Establishing a standardized framework for testing would be an important contribution to the field. Such a framework should include a collection of diverse data sets and several complementary measures of performance. Furthermore, a consensus on what constitutes essential aspects of motif discovery methods could ease the comparison of methods, making it easier to choose between or integrate different approaches. This could also make it easier for researchers to identify the choices that have to be made when a new model or approach is being developed, as well potential previous models where these choices already have been evaluated. The integrated model described in this paper may be one step towards a common vocabulary and framework for this problem.

When surveying recent literature we have made several interesting observations. One is the sheer breadth of approaches used in the field when it comes to how motifs are modeled and how experimental information is integrated. A somewhat related observation is the great variation between motif models, even when it comes to aspects that are typically not discussed explicitly in papers, e.g. how the gene level score is calculated. In other words, some papers implicitly treat the chosen model as obvious and the only possible solution, whereas comparison to similar methods shows that there indeed are several possible approaches that should have been evaluated.

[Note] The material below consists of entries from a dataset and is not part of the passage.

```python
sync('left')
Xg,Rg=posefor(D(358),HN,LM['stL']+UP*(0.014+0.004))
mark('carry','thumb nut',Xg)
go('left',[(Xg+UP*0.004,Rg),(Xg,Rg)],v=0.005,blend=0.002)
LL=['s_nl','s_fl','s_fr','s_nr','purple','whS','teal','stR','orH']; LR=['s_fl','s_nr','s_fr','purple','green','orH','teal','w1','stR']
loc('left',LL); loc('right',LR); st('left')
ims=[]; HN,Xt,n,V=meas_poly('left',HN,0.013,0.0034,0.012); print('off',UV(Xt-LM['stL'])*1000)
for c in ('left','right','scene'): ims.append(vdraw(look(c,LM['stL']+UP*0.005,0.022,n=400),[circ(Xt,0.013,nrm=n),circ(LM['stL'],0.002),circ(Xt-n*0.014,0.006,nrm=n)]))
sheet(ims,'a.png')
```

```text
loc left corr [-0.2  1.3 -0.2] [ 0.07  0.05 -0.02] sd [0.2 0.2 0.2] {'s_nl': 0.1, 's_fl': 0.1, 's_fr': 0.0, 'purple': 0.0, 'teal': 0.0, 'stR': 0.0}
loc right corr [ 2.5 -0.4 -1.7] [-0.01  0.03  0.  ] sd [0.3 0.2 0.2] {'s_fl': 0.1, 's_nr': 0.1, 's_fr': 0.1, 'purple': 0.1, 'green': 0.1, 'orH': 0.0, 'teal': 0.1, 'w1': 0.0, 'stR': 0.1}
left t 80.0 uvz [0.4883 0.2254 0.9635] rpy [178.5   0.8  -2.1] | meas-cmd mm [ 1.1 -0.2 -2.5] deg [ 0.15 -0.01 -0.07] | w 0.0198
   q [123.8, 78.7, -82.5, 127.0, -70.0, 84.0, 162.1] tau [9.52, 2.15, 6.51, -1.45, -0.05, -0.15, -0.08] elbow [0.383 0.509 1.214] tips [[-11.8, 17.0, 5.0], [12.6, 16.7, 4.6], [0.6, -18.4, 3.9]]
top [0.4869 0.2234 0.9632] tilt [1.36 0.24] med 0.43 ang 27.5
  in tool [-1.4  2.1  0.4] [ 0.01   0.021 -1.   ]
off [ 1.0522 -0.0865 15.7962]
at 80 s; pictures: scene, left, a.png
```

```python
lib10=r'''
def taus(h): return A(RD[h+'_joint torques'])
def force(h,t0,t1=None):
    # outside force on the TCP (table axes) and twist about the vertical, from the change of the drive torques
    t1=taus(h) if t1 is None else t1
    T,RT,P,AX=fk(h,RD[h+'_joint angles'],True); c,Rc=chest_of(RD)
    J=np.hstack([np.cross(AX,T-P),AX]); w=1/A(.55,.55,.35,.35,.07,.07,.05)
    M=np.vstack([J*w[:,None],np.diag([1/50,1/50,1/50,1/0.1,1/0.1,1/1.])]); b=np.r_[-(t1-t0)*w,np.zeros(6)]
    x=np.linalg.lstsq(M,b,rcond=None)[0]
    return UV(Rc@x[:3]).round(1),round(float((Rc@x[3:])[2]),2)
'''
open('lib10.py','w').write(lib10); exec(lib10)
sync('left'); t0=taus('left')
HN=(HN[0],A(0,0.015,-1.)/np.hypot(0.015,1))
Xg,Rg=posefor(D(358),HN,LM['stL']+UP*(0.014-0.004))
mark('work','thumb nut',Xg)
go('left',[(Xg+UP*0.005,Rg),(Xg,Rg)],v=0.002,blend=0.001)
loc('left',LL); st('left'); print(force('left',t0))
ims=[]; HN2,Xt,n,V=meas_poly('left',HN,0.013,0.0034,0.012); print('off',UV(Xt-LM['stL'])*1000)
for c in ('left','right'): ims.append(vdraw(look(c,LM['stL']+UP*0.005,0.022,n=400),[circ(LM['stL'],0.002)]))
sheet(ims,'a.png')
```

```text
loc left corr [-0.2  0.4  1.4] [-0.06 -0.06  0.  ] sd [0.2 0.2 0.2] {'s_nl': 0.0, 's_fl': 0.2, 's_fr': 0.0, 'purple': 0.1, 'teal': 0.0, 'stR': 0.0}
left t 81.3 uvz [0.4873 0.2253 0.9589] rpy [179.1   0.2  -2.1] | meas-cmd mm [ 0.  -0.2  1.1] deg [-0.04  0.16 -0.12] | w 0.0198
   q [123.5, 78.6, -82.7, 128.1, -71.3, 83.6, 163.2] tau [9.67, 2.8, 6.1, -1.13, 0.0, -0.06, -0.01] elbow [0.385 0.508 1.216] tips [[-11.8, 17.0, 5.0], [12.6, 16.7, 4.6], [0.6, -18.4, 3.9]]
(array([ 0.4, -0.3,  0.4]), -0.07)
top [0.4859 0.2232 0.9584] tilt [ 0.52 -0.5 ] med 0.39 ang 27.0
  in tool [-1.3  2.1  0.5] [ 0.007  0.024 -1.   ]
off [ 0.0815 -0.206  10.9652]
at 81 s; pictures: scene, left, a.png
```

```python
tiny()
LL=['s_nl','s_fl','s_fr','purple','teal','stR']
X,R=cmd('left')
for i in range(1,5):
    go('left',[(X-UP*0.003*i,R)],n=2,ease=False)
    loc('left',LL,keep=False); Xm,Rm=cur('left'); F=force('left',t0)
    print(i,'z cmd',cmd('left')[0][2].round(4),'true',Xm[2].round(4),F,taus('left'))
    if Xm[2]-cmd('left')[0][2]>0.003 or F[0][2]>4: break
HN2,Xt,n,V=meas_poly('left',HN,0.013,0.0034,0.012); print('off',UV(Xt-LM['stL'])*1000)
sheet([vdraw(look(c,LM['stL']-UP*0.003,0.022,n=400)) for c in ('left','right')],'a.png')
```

A third observation is that even though there are many aspects of a basic motif model that can be improved, each article typically considers only one of them. If we add together the possible enhancements to different parts of the models for regulatory regions, and the different kinds of additional data that have been incorporated, based on all papers in the field, wee see a much more complex and enhanced model. Although such a model may be too complex for a full implementation, one should at least make deliberate choices with respect to which elements are included in a given approach. Hopefully the integration of techniques and experiences across existing approaches will give rise to refined and advanced methods with higher sensitivity than what we have seen so far.